The Cowboys aren't on the 49ers' level
You knew the Cowboys were in trouble when they committed a penalty on the first play of the game, two on the 49ers' opening drive and one on the extra-point attempt at the end of it, for good measure. If there was really a chance Dallas was going to announce itself as a true title contender on the same level as the unbeaten, unstoppable-looking 49ers, the Sunday night game would have had to start a whole lot differently than it did.
Instead, it played out according to Cowboys fans' worst nightmares, packed with defensive breakdowns, failed third-down attempts, turnovers ... everything you can't do against a top team and expect to be considered one yourself. When it was all over, the Cowboys flew home 42-10 losers to the team that has knocked them out of the playoffs the past two years, left to wonder if this might just be a hill they aren't capable of scaling.
Verdict: NOT AN OVERREACTION
If this was just one bad game in October, sure. But again, the Niners are the team the Cowboys haven't been able to get past in the playoffs. It's not out of the question that they'll see them in January again, and if they do, where's the evidence that they would have a chance to beat them?
The 49ers did everything they wanted to do Sunday night, and the game did not appear difficult for them in any way. A Dallas defense that had allowed 41 points total in its first four games gave up 42 in this game's first 48 minutes. The supposedly overhauled Mike McCarthy offense couldn't sustain anything against the Niners' ferocious defense. It was a beatdown in all areas, one that left you incapable of believing the Cowboys are ever going to win the Super Bowl as long as they have to beat the 49ers to get there.
Dallas' three wins this season are against teams whose combined record is 3-11. The Cowboys' losses are to a pair of NFC West teams -- San Francisco and Arizona -- that managed to bully them physically.

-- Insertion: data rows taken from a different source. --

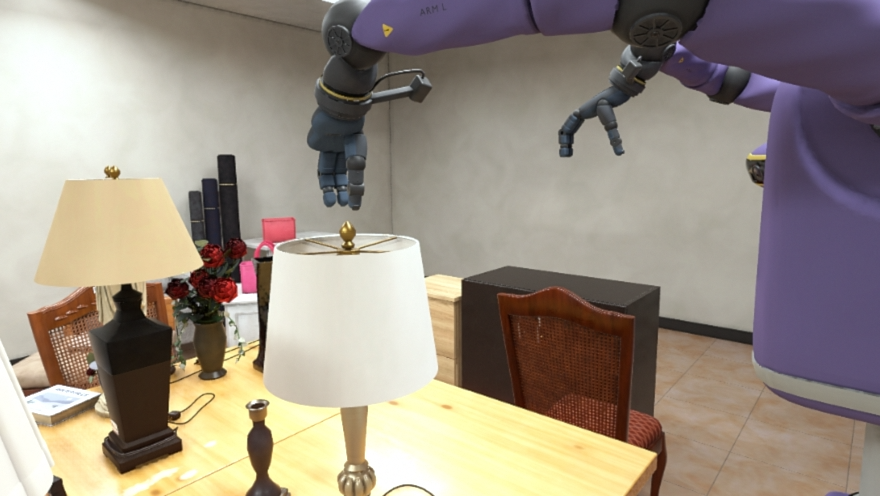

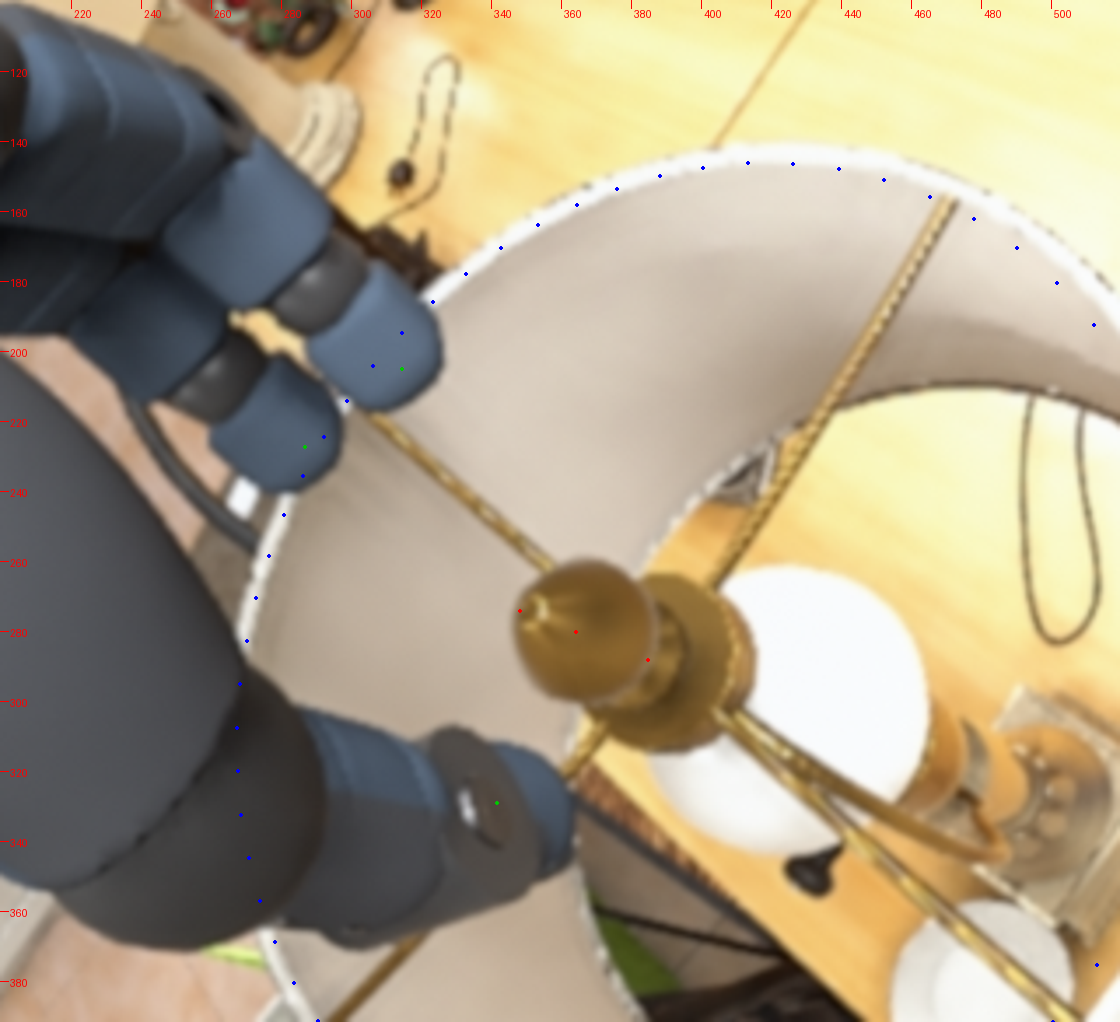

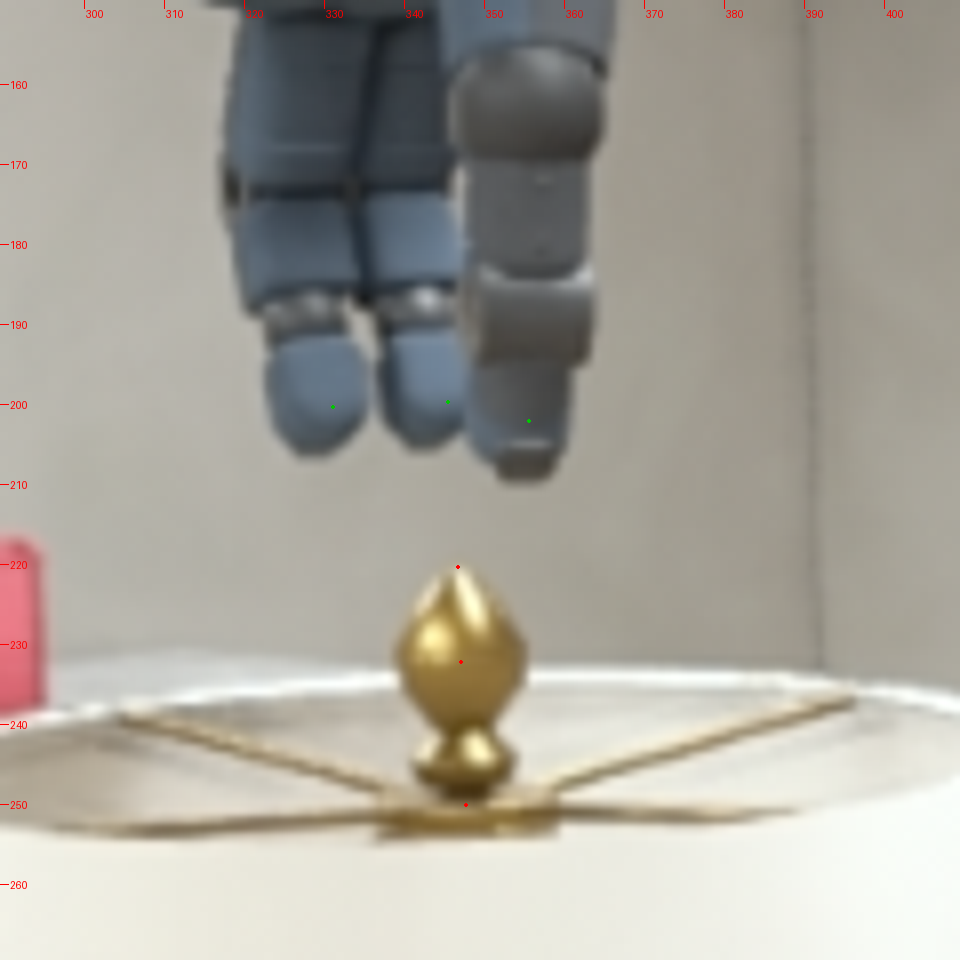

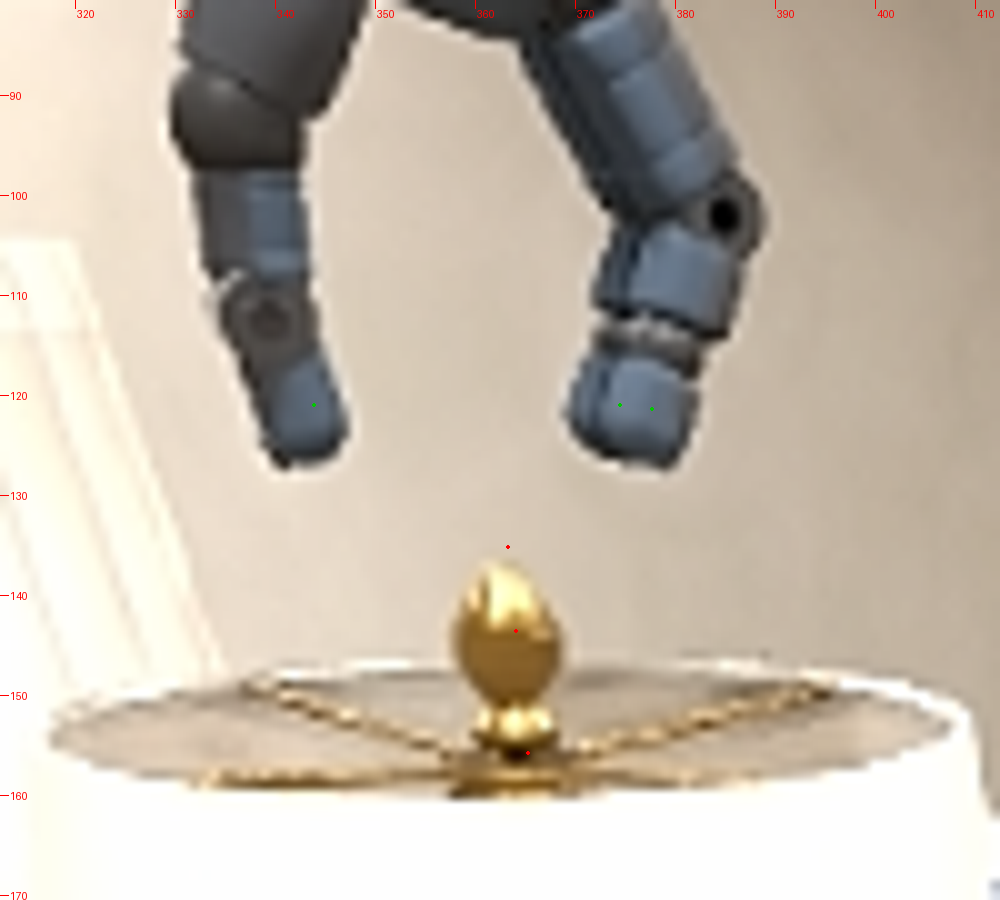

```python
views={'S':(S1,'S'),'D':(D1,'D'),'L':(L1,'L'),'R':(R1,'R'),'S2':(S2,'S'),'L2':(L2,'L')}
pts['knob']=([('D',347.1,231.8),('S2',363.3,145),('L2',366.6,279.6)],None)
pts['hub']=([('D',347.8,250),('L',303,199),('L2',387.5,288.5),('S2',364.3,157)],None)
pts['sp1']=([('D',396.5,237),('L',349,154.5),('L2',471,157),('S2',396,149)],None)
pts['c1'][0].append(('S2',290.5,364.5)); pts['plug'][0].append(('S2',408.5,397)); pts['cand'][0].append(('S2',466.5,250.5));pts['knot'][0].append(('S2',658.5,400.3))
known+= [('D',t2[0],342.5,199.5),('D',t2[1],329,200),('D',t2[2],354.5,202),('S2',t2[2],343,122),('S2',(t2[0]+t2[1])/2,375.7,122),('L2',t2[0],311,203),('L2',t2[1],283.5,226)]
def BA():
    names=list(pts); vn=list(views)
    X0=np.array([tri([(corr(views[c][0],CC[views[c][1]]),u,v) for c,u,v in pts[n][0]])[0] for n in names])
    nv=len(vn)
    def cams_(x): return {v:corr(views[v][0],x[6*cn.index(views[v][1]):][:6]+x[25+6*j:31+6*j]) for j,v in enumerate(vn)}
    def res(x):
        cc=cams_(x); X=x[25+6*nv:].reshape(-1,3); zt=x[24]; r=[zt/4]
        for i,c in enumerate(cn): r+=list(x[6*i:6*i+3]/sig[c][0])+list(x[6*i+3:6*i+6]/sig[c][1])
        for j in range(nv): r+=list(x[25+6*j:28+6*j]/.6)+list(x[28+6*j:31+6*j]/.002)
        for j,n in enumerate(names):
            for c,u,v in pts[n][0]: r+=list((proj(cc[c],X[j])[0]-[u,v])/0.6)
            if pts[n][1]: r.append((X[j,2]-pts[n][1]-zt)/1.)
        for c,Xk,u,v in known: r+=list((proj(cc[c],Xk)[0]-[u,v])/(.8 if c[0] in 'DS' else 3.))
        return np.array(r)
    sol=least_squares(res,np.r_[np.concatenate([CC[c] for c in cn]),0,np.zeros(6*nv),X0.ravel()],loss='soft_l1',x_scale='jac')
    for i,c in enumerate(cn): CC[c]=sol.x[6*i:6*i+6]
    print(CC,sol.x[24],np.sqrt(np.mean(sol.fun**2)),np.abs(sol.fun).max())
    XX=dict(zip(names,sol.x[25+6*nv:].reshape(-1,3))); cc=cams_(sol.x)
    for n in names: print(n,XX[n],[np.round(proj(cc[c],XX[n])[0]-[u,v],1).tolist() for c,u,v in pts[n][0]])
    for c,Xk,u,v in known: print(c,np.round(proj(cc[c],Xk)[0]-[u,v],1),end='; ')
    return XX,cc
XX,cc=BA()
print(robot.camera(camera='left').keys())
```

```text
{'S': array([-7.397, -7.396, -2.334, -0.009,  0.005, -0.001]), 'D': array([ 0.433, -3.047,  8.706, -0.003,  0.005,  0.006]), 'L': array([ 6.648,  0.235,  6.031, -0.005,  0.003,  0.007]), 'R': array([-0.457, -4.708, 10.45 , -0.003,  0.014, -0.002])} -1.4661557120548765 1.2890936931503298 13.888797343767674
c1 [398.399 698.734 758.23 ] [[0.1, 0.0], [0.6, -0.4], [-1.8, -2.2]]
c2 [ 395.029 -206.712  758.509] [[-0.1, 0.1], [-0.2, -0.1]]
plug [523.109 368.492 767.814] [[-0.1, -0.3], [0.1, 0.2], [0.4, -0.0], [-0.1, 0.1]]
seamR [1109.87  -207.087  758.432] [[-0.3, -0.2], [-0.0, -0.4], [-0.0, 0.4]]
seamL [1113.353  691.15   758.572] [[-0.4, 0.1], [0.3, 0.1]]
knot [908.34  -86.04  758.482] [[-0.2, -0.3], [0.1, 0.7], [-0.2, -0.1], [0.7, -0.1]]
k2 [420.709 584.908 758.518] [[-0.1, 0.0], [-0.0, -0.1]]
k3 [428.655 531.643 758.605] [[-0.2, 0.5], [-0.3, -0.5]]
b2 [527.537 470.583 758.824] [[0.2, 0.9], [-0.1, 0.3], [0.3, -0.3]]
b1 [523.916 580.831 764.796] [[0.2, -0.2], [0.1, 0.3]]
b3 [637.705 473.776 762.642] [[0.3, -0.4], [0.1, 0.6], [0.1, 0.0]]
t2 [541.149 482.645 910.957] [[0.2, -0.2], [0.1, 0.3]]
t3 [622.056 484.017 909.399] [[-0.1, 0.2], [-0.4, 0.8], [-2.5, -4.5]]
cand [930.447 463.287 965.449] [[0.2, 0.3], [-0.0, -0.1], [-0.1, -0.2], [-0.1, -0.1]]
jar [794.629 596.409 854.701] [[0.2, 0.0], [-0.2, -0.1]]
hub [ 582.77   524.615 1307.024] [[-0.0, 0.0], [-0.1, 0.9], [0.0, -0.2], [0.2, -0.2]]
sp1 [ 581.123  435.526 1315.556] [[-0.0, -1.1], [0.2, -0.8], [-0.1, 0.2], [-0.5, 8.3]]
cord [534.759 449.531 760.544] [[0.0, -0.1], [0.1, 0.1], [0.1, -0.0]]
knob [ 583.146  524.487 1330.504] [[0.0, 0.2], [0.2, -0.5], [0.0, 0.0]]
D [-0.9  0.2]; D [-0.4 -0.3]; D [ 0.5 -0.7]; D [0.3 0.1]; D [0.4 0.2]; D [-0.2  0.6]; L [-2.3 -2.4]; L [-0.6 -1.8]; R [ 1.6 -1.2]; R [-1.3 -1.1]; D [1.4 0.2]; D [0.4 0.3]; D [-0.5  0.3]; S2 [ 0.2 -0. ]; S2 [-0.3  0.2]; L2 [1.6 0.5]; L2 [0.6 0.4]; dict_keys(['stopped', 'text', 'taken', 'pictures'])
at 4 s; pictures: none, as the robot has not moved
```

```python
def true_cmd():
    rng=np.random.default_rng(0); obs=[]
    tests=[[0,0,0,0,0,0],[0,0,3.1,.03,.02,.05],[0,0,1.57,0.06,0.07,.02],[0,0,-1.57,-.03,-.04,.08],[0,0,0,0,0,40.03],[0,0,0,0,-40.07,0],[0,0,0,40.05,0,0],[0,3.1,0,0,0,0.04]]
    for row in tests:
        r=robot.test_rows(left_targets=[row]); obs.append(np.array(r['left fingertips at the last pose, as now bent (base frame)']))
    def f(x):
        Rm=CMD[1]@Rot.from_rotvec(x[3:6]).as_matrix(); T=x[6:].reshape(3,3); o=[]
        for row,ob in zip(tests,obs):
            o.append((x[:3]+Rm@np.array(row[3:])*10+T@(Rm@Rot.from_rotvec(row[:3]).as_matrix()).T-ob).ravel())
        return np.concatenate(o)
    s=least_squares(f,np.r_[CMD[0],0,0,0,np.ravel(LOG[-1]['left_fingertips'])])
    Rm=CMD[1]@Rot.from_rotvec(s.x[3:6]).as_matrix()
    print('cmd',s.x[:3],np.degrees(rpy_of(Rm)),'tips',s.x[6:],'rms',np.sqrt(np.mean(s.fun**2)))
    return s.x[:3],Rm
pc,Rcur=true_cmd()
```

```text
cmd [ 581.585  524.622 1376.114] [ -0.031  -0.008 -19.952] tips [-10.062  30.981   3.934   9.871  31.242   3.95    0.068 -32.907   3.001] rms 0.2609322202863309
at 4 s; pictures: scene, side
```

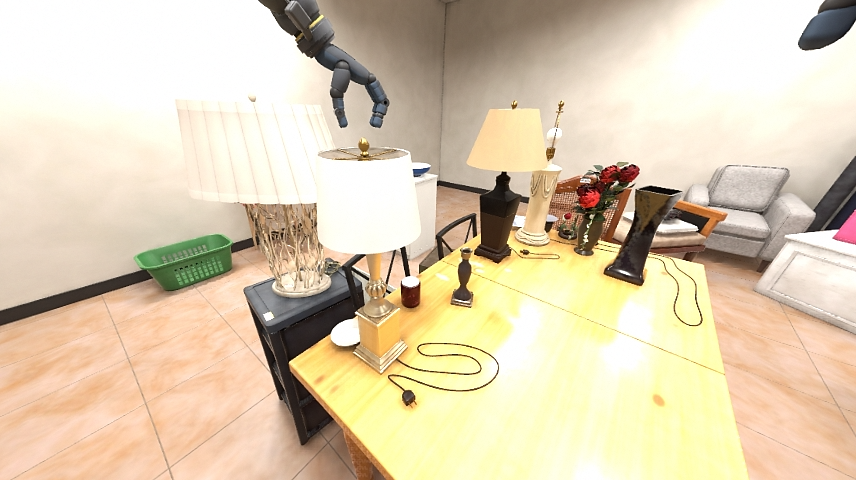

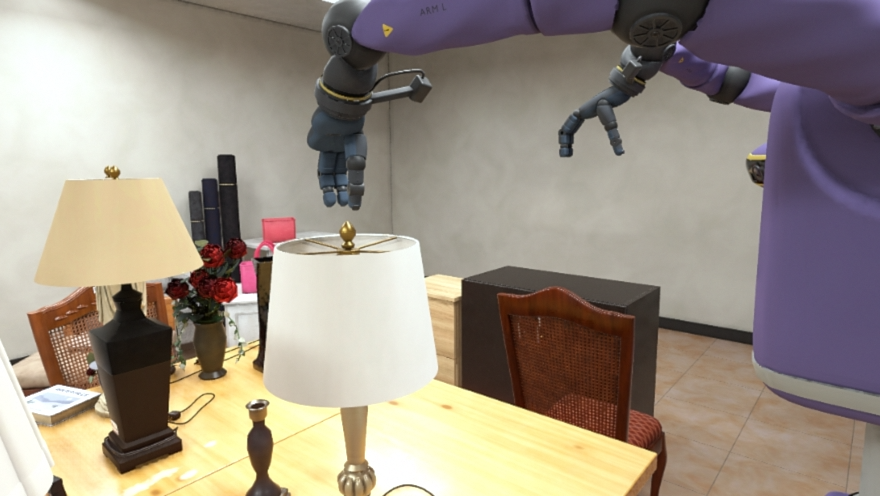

The most common critique I hear of Dallas when I talk to people around the league is that the Cowboys are good but not overwhelmingly physical. They had a chance to prove that wrong Sunday against a team that absolutely is, and they completely flopped. And quarterback Dak Prescott had a chance to author a signature game against a major rival, and he completely flopped (three interceptions).
Everything that's said about the Cowboys -- good or bad -- always feels like an overreaction. But this week, they deserve what's coming their way. The 49ers make a lot of teams look bad and will continue to do so. But a lot of those teams aren't expecting to see San Francisco in the playoffs, and the Cowboys could. They just look a long, long way from ready for it.